Cette opération a été lancée alors que se trouve à Athènes une délégation de l'Union européenne et du Fonds monétaire international (FMI), chargée de vérifier la mise en place des réformes promises aux créanciers du pays.

« C'est comme ça que le fascisme fonctionne, sournoisement et dans la nuit », a indiqué Adrianna Bili, une ancienne employée, chassée du bâtiment. « C'est comme si j'avais été violée, comme s'ils étaient entrés chez moi et qu'ils avaient violé ma vie, la démocratie. »

« Comportement autocratique »

« Le gouvernement a atteint un tel niveau dans le délire qu'il est en train d'organiser un coup d'État contre lui-même », a de son côté estimé Zoe Konstantopoulou, une élue du parti d'extrême gauche Syriza, principale formation d'opposition.

« Certains devront rendre des comptes face à l'Histoire et aux générations futures », a-t-elle ajouté, après s'être rendue au siège d'ERT avec d'autres membres de son parti.

L'opposition a obtenu l'organisation d'un vote de confiance dimanche soir au Parlement, que le gouvernement d'Antonis Samaras devrait facilement remporter.

Un porte-parole du gouvernement, Simos Kedikoglou, a évoqué une « occupation illégale » et expliqué que la police était intervenue pour « faire respecter la loi ».

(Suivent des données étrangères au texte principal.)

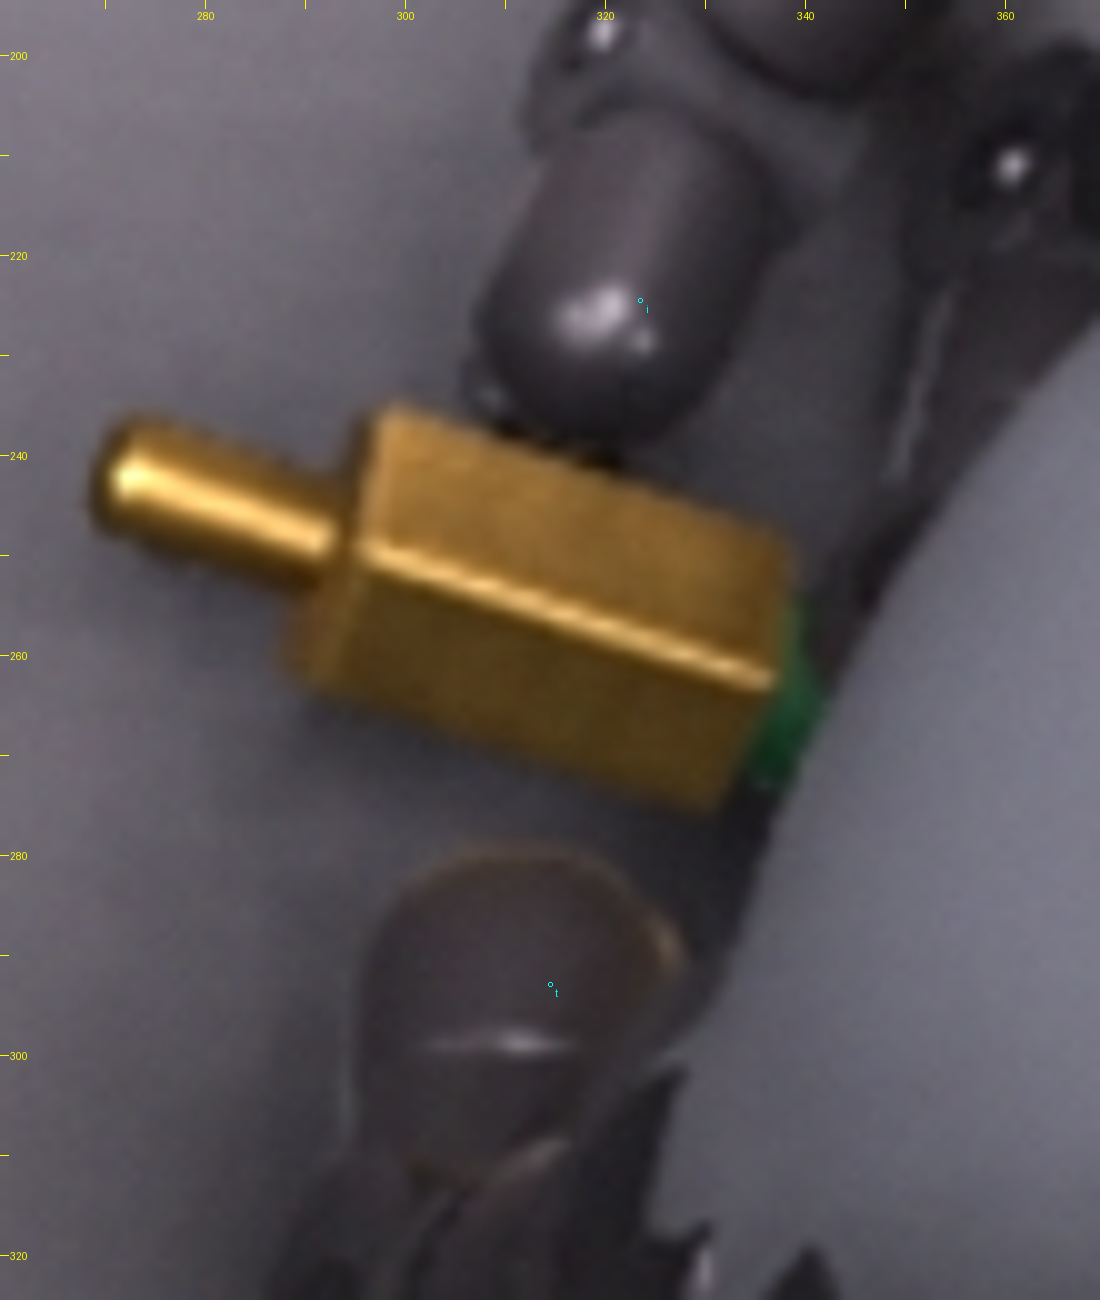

Quelque 300 personnes se sont rassemblées devant le bâtiment, situé à Agia Paraskevi, une banlieue au nord d'Athènes. À l'intérieur, la police vérifiait l'état du matériel et des installations en présence d'un représentant du parquet.

« Le combat pour la démocratie et la justice sociale, que mènent depuis plus de quatre mois les employés d'ERT, vit son moment le plus crucial », peut-on lire dans un message publié sur la page du diffuseur sur le réseau social Facebook. « Il est temps d'agir, rassemblons-nous maintenant ! »

La fermeture soudaine des chaînes de télévision d'ERT a conduit aux licenciements de 2 600 employés et au départ de la Gauche démocratique (Dimar) du gouvernement de coalition, désormais uniquement formé par les conservateurs du Premier ministre Antonis Samaras, les socialistes du Pasok et l'indépendant Yannis Stournaras au ministère des Finances.

La Dimar a dénoncé le 7 novembre le comportement « autocratique » du gouvernement dans la mise en place des réformes et critiqué « la violente restructuration de la télévision publique ».

Depuis juin, le gouvernement a lancé une nouvelle chaîne, simplement intitulée Télévision publique, ou DT.